Sean: So if I asked you about skis, you'd probably give me the dimensions of every ski ever produce. K2, you know a lot about them. Vashon production, Phil & Steve’s aspirations, marketing, big mountain, the whole works, right? But I'll bet you can't tell me what it smells like inside their team RV. You've never actually watched Ed Chase tune a ski; seen that. If I ask you about bindings , you'd probably give me DIN ranges of your personal favorites. You may have even mounted some. But you can't tell me what it feels like to click into a Pivot and feel truly happy. You're a tough kid.
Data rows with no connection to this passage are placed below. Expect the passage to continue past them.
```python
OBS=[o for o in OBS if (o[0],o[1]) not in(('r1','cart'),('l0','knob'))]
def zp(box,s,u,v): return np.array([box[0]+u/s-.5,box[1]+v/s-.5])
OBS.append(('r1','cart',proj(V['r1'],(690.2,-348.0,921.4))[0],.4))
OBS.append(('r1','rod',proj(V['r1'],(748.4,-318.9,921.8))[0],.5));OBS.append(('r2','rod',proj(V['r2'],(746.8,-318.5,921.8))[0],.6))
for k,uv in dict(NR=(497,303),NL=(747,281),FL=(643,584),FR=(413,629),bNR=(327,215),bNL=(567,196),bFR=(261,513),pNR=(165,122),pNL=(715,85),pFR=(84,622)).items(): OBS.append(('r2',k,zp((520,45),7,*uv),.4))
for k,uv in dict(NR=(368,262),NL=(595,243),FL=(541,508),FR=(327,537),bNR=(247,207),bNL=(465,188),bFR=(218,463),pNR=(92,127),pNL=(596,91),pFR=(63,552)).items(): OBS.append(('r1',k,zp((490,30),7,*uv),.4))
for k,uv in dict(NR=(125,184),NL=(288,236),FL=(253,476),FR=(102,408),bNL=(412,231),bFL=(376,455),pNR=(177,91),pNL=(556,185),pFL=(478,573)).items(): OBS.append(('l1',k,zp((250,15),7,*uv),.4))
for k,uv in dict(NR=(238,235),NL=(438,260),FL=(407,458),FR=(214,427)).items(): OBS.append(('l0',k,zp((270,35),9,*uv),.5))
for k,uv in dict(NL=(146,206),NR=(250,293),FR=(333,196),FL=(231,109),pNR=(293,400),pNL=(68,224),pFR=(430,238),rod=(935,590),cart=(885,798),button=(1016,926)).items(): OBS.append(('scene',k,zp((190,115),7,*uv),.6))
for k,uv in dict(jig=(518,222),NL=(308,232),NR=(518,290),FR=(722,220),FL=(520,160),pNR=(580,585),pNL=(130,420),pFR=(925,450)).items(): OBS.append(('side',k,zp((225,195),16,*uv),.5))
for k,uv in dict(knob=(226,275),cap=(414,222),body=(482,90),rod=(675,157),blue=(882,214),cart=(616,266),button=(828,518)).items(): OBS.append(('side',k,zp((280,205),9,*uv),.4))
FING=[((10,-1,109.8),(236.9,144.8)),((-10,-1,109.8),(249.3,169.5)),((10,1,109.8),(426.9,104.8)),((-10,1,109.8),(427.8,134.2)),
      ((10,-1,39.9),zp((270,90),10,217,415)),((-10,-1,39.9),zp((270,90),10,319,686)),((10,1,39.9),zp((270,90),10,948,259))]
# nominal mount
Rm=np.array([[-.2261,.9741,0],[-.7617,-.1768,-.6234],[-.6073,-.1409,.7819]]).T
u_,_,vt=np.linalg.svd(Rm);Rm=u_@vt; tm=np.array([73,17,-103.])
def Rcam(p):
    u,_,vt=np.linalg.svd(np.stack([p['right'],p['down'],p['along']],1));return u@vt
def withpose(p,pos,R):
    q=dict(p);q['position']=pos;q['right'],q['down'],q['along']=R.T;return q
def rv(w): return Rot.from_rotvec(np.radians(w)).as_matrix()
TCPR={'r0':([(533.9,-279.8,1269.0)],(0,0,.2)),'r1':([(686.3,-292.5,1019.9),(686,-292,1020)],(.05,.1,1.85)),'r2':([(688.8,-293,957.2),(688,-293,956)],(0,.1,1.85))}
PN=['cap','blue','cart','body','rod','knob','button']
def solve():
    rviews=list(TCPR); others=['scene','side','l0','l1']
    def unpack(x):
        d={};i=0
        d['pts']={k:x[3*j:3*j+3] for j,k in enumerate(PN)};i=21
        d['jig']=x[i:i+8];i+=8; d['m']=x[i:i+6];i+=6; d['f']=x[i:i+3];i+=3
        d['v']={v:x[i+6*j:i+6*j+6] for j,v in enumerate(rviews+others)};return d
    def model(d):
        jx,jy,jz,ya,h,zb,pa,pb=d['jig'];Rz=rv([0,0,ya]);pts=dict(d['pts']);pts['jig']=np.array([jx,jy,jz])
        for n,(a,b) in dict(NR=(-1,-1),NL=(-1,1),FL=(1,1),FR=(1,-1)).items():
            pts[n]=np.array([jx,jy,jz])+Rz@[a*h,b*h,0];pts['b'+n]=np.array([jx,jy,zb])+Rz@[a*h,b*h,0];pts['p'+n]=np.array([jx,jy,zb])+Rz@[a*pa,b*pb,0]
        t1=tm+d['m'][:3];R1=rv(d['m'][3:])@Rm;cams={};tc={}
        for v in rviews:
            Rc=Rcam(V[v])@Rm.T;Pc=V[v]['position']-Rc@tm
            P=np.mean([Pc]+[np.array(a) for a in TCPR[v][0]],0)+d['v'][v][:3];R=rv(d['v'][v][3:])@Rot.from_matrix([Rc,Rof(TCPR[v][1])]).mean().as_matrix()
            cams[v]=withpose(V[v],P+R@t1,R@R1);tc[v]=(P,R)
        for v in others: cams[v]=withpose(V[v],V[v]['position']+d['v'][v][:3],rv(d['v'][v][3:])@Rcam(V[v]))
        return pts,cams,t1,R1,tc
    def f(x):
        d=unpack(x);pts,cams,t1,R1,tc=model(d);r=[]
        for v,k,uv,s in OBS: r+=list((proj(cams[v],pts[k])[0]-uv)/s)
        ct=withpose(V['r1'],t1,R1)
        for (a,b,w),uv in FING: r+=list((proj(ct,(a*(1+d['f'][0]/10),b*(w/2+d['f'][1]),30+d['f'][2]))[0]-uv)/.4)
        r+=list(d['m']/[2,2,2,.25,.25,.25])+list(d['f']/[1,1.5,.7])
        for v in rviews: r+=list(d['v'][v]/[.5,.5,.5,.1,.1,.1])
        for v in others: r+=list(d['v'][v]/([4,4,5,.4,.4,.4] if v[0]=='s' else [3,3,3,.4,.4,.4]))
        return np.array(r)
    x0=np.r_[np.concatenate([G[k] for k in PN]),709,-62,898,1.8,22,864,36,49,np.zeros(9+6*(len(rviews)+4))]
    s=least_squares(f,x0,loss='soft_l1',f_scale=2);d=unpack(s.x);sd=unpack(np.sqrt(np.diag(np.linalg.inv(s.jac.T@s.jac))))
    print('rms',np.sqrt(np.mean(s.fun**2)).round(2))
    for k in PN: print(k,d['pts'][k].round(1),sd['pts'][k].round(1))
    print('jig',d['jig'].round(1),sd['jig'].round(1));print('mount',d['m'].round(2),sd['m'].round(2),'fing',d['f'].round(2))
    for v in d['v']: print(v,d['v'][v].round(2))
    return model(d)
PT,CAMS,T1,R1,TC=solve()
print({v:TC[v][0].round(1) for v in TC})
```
And I'd ask you about racing, you'd probably throw Alberto Tomba at me, right, “Two women a night before a race…” But you've never been near a World Cup race. You've never held your best friend's skis in your hands, watch him step looking to you for help. I'd ask you about tuning, you'd probably quote me all the wax temperatures. …And look at you... I don't see an intelligent, confident skier... I see a cocky, scared shitless grom. But you're a good skier Will. No one denies that. No one could possibly understand the depths of you. But you presume to know everything about me because you saw a post of mine on SkiTalk, and you ripped my life apart. You're a park rat right?

[Will nods]

Sean: You think I know the first thing about how hard your life has been, how you feel, who you are, because I did a spread eagle? Does that encapsulate you? Personally... I don't give a shit about all that, because you know what, I can't learn anything from you, I can't watch on some YouTube video. Unless you want to talk about you, who you are. Then I'm fascinated. I'm in. But you don't want to do that do you sport? You're terrified of what you might say. Your move, chief.